Will migrating gp2 to gp3 cause downtime or performance loss?
No. aws ec2 modify-volume changes the type online. The volume enters an "optimizing" state that runs in the background and remains fully readable and writable. Performance during optimization is at least as good as the source gp2 baseline. The only real constraint is that you can't run a second modify-volume on the same volume within 6 hours.
How do I shrink an EBS volume to a smaller size?
EBS doesn't support direct in-place shrinking (sadly). The standard procedure: take a snapshot, create a new smaller volume from it via aws ec2 create-volume --snapshot-id ... --size N, attach to the same instance on a different device, sync the filesystem with rsync or dd + resize2fs, swap the device names, and detach the old volume.
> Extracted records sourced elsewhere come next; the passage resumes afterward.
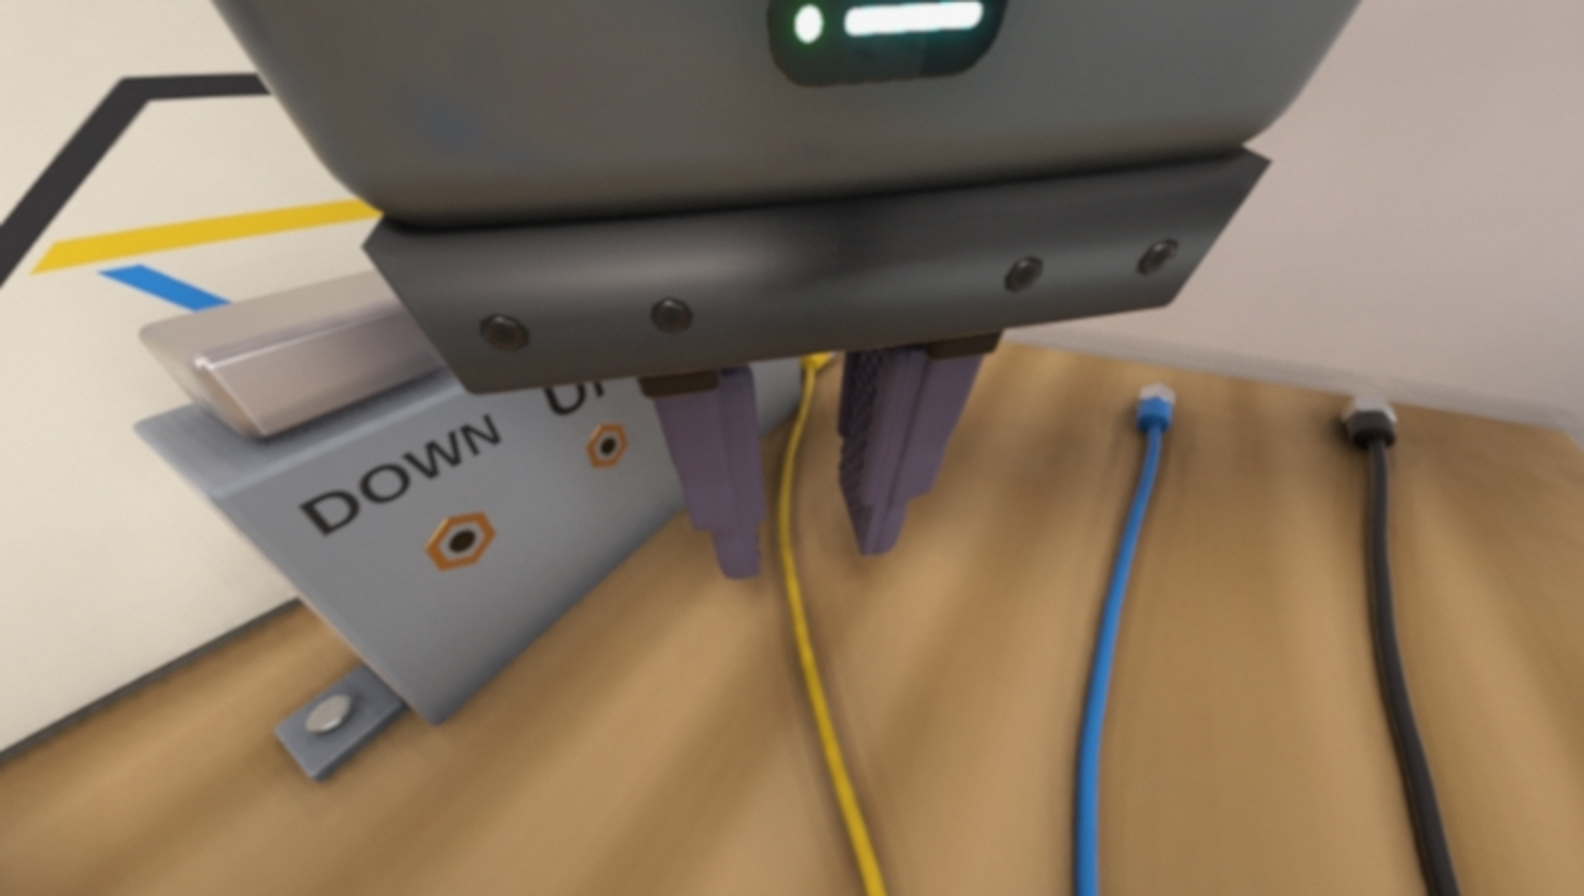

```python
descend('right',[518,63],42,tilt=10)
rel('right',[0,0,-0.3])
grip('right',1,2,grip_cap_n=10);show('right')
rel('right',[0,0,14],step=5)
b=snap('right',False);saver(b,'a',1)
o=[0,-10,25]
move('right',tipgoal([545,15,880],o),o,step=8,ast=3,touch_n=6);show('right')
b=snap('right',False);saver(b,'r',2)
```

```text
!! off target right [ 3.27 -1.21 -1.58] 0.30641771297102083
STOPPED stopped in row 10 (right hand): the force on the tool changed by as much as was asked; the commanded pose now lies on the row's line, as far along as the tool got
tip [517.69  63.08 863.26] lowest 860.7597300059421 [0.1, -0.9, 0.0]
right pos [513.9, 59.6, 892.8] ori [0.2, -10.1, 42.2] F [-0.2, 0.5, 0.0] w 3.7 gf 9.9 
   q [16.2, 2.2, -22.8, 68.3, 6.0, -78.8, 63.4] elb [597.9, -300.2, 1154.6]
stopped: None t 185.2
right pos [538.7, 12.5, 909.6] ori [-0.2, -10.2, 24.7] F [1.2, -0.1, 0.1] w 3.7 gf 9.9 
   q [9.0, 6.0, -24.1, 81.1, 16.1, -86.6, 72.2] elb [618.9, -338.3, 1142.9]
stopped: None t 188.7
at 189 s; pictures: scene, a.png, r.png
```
For root volumes, the cleanest path is to create an AMI, relaunch with a smaller root volume specified in block device mappings, and migrate.
What is EBS Snapshot Archive and when should I use it?
Snapshot Archive is a tier that costs $0.0125/GB-month — 75% cheaper than the standard $0.05/GB-month tier — but takes 24-72 hours to restore and has a 90-day minimum retention. Use it for compliance retention copies, monthly fulls older than 90 days, or any snapshot you keep for legal or audit reasons but expect never to actually restore. Don't use it for operational backups where RTO matters.
How do I prevent orphaned volumes when EC2 instances terminate?
Set DeleteOnTermination=true in the block device mapping at instance launch. For root volumes this is the default; for additional data volumes it's the default false, which is exactly how orphans accumulate. In Terraform, set delete_on_termination = true on the relevant ebs_block_device blocks. Combine this with an AWS Config rule (ec2-volume-inuse-check) that flags any volume in available state for more than 7 days.
Can I use AWS Backup instead of Data Lifecycle Manager?
Yes, but it's more expensive. AWS Backup adds a per-protected-resource fee and per-GB charges on top of the underlying snapshot storage cost — typically a 15-30% premium for EBS-only protection. Use AWS Backup when you need cross-service backup orchestration (RDS + EBS + DynamoDB in one plan), cross-account vault locking for compliance (SEC 17a-4, HIPAA), or formal restore testing. For pure EBS lifecycle automation, DLM is the cheaper and simpler tool.